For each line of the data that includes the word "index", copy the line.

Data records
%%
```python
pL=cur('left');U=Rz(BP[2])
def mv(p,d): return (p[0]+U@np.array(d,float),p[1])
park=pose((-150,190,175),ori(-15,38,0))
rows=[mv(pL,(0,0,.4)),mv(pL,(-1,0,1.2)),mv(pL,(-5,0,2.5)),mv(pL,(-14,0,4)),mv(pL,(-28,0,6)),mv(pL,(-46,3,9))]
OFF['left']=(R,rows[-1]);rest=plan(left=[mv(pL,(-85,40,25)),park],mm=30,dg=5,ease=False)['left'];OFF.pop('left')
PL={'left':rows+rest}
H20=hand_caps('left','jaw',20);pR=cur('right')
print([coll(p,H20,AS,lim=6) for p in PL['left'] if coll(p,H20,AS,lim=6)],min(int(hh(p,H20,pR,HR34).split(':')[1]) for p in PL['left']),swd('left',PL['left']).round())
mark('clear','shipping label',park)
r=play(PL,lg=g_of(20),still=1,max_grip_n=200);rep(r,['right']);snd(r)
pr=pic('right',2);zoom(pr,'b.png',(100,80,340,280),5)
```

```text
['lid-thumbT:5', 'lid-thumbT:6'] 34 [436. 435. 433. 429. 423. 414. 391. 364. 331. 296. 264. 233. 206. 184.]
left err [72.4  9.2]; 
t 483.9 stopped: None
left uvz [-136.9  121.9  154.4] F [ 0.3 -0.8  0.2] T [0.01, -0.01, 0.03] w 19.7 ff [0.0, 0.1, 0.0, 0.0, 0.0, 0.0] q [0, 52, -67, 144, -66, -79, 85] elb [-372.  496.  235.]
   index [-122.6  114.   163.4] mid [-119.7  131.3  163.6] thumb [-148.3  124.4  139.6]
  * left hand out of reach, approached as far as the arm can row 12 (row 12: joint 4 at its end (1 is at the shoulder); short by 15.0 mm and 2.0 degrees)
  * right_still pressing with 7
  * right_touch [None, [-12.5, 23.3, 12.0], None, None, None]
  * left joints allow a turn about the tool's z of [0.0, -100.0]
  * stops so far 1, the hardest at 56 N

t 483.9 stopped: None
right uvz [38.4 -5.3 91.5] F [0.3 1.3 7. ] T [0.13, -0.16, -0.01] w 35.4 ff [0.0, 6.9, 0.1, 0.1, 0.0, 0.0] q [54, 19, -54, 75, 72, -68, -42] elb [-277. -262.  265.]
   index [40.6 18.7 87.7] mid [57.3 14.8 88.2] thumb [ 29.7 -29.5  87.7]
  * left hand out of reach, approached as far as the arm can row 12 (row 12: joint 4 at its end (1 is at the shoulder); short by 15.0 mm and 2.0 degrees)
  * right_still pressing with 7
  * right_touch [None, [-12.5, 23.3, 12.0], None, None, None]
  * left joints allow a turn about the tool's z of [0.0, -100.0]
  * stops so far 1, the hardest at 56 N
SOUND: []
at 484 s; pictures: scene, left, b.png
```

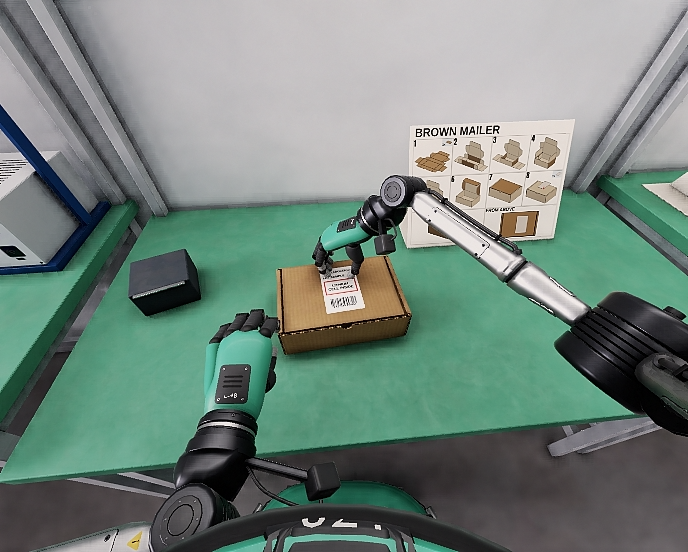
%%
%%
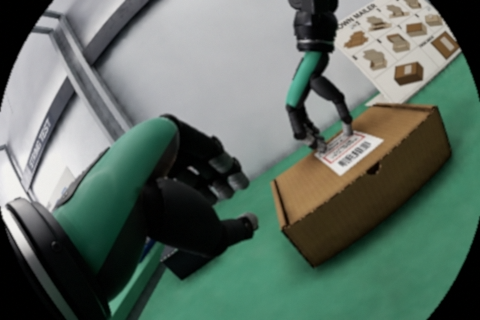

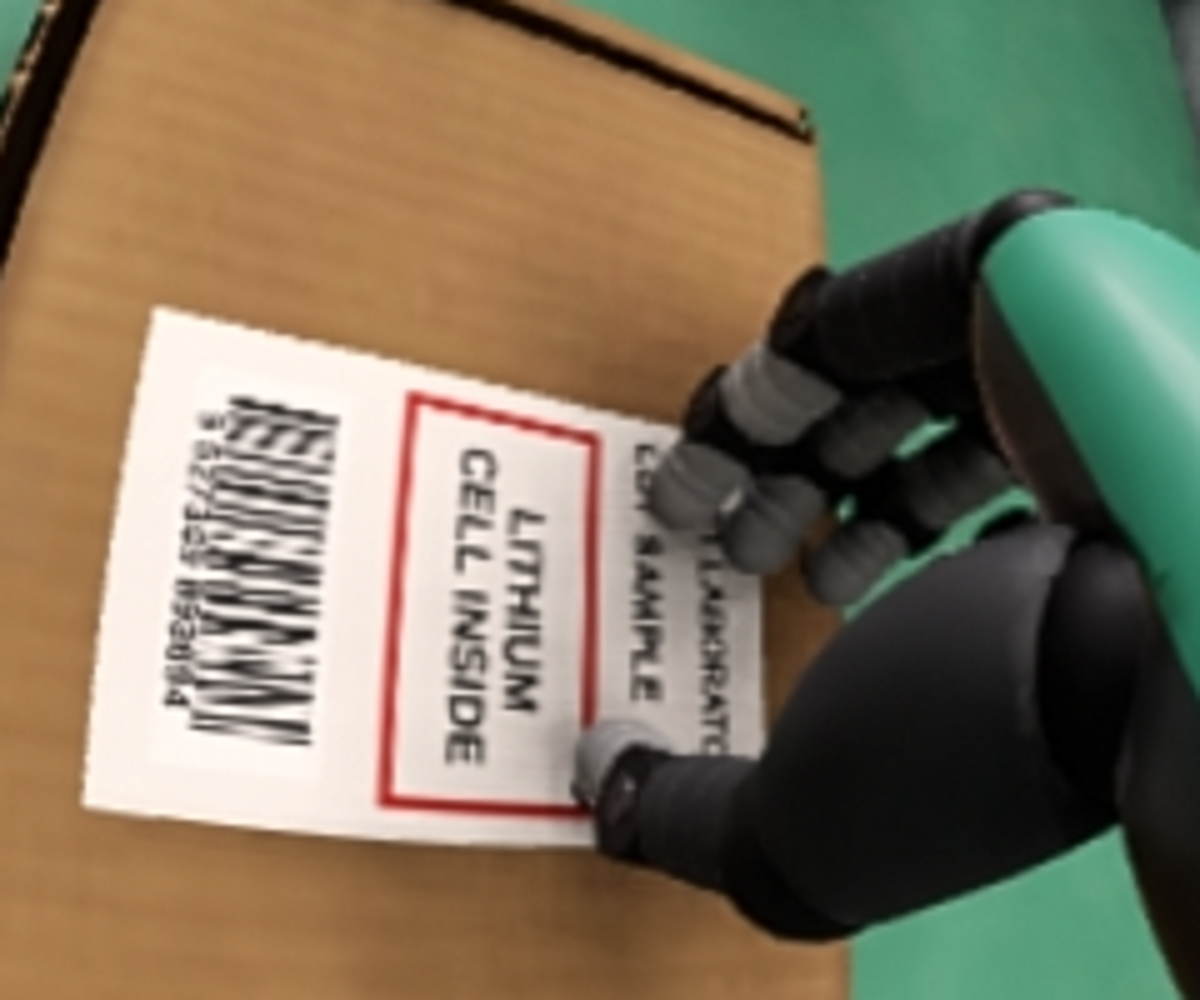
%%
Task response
   index [-122.6  114.   163.4] mid [-119.7  131.3  163.6] thumb [-148.3  124.4  139.6]
   index [40.6 18.7 87.7] mid [57.3 14.8 88.2] thumb [ 29.7 -29.5  87.7]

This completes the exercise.